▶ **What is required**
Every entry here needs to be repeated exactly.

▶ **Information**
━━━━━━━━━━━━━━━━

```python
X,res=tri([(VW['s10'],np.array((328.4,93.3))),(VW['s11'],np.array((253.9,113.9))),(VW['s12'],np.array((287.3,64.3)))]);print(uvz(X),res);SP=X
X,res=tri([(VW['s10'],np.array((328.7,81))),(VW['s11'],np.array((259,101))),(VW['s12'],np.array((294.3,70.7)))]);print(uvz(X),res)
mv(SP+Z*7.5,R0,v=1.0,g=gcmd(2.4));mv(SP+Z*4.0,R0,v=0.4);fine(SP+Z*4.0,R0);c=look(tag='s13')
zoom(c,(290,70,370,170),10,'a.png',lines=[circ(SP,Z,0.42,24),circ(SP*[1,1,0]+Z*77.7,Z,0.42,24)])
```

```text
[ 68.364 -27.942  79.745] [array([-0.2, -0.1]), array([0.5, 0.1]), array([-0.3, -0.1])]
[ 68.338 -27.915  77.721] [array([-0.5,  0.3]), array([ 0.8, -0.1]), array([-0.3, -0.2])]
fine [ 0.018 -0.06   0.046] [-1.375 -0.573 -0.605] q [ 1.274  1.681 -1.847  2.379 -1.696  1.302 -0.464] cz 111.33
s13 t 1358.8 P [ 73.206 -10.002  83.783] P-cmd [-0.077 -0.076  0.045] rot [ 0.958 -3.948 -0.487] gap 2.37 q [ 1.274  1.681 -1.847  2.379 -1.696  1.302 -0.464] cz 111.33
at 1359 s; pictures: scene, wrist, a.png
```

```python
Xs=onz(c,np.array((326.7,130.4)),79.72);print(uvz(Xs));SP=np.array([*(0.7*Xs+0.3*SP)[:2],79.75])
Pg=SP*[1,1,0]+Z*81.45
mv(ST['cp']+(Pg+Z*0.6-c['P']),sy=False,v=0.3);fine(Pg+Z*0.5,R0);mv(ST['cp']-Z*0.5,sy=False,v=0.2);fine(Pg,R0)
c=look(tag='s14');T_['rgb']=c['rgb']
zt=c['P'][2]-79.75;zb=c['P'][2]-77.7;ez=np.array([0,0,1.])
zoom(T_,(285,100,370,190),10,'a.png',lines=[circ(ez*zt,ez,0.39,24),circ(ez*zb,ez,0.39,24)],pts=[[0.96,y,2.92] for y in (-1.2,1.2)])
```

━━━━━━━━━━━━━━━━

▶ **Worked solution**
```python
X,res=tri([(VW['s10'],np.array((328.4,93.3))),(VW['s11'],np.array((253.9,113.9))),(VW['s12'],np.array((287.3,64.3)))]);print(uvz(X),res);SP=X
X,res=tri([(VW['s10'],np.array((328.7,81))),(VW['s11'],np.array((259,101))),(VW['s12'],np.array((294.3,70.7)))]);print(uvz(X),res)
mv(SP+Z*7.5,R0,v=1.0,g=gcmd(2.4));mv(SP+Z*4.0,R0,v=0.4);fine(SP+Z*4.0,R0);c=look(tag='s13')
zoom(c,(290,70,370,170),10,'a.png',lines=[circ(SP,Z,0.42,24),circ(SP*[1,1,0]+Z*77.7,Z,0.42,24)])
```

```text
[ 68.364 -27.942  79.745] [array([-0.2, -0.1]), array([0.5, 0.1]), array([-0.3, -0.1])]
[ 68.338 -27.915  77.721] [array([-0.5,  0.3]), array([ 0.8, -0.1]), array([-0.3, -0.2])]
fine [ 0.018 -0.06   0.046] [-1.375 -0.573 -0.605] q [ 1.274  1.681 -1.847  2.379 -1.696  1.302 -0.464] cz 111.33
s13 t 1358.8 P [ 73.206 -10.002  83.783] P-cmd [-0.077 -0.076  0.045] rot [ 0.958 -3.948 -0.487] gap 2.37 q [ 1.274  1.681 -1.847  2.379 -1.696  1.302 -0.464] cz 111.33
at 1359 s; pictures: scene, wrist, a.png
```

```python
Xs=onz(c,np.array((326.7,130.4)),79.72);print(uvz(Xs));SP=np.array([*(0.7*Xs+0.3*SP)[:2],79.75])
Pg=SP*[1,1,0]+Z*81.45
mv(ST['cp']+(Pg+Z*0.6-c['P']),sy=False,v=0.3);fine(Pg+Z*0.5,R0);mv(ST['cp']-Z*0.5,sy=False,v=0.2);fine(Pg,R0)
c=look(tag='s14');T_['rgb']=c['rgb']
zt=c['P'][2]-79.75;zb=c['P'][2]-77.7;ez=np.array([0,0,1.])
zoom(T_,(285,100,370,190),10,'a.png',lines=[circ(ez*zt,ez,0.39,24),circ(ez*zb,ez,0.39,24)],pts=[[0.96,y,2.92] for y in (-1.2,1.2)])
```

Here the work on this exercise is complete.